As suggested above, planning a sale and considering the tax implications are better done before rather than after a transaction and this is a subject which can seem simple, but can throw up many complications when one delves deeper and a detailed reply would take a considerable amount of space.
All of the points made above are valid and may be worth considering and some or all of the gain on the sale of a property may be exempt if it had been used as the only or main residence (including periods when such a property had been let).
We also do not know whether there are, or might be created, losses that could be set against the gain. Remember that such losses can be set off if they are being carried forward from a previous year or occur in the same year, even if after the property sale.
But let us assume that this is a second property that does not qualify for any relief or loss to set against the gain. Perhaps it was a holiday home or a ‘buy-to-let’ and the whole gain is assessable.
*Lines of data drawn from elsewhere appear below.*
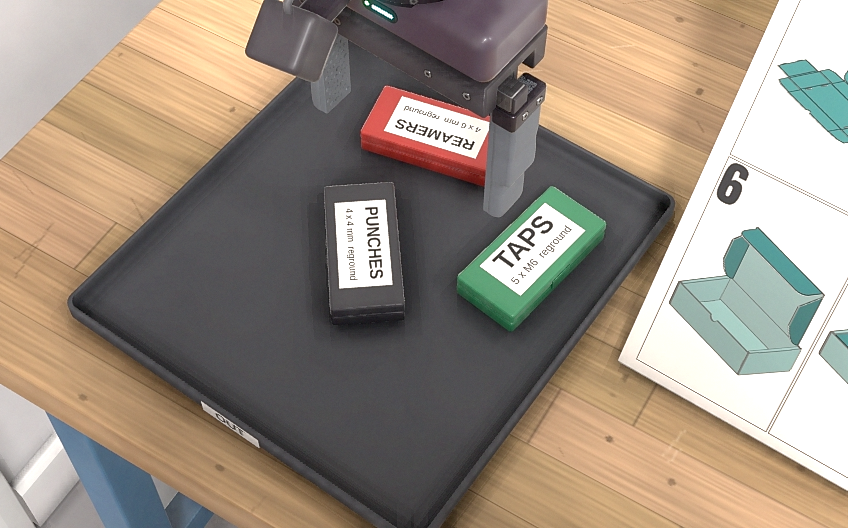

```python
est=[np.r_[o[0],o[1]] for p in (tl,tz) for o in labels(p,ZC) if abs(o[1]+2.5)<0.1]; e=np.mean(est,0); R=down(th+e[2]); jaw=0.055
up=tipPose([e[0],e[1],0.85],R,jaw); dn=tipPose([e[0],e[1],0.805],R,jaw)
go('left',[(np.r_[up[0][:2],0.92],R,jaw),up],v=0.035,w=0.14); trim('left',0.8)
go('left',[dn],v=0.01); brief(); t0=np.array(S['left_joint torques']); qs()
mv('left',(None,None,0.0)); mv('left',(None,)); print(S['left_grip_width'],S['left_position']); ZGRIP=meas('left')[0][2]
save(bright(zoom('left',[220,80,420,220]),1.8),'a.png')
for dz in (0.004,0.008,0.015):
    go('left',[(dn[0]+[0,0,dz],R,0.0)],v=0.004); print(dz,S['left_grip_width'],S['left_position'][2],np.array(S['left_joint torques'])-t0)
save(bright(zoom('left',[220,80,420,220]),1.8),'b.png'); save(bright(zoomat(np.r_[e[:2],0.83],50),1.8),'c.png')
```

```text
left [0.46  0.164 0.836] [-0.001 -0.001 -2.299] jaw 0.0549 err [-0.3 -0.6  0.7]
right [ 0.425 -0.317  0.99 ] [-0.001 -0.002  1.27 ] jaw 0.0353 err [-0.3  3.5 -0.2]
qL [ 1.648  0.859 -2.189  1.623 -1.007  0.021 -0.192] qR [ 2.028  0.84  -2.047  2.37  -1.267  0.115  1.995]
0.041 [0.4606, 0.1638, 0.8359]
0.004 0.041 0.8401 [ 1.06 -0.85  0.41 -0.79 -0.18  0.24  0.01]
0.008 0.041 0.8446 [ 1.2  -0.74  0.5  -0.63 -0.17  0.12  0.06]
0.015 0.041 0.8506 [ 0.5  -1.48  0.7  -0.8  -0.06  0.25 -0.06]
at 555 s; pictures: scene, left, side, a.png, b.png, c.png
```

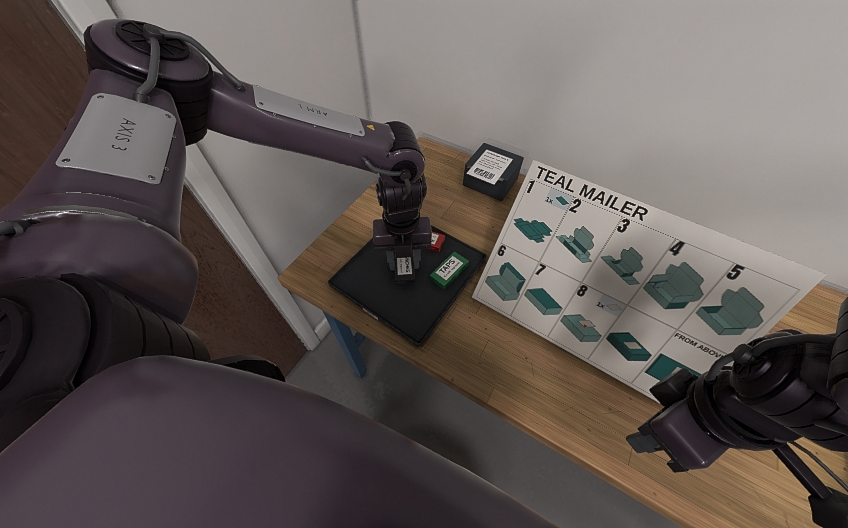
As suggested above, in some circumstances it might have been better to have transferred the property into joint names, but this may not be one of them.
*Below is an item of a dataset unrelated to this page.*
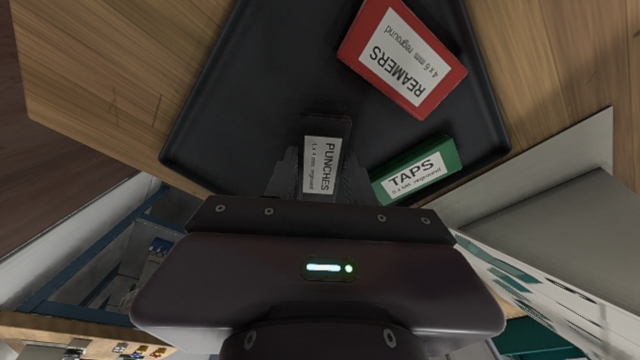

Remember that both husband and wife are each entitled to the annual capital gains tax exemption of £10,100 to set against their (assumed) half shares of the gain. The husband would have lost this if the whole property had been transferred to his wife before sale.
Rather than work through the calculations here, the HMRC website at
http://www.hmrc.gov.uk/rates/cgt.htm has an explanation of the 2010/11 capital gains tax rates and comparative calculations could be done by Stephen. I think that this might be a case where a lower liability arises from joint ownership because the loss of the husband’s exemption would not be outweighed by the wife’s reduced tax rates.
Finally, remember that a flat 18% tax rate applies if the sale took place before 23 June 2010.
This is probably a case where professional advice should be taken.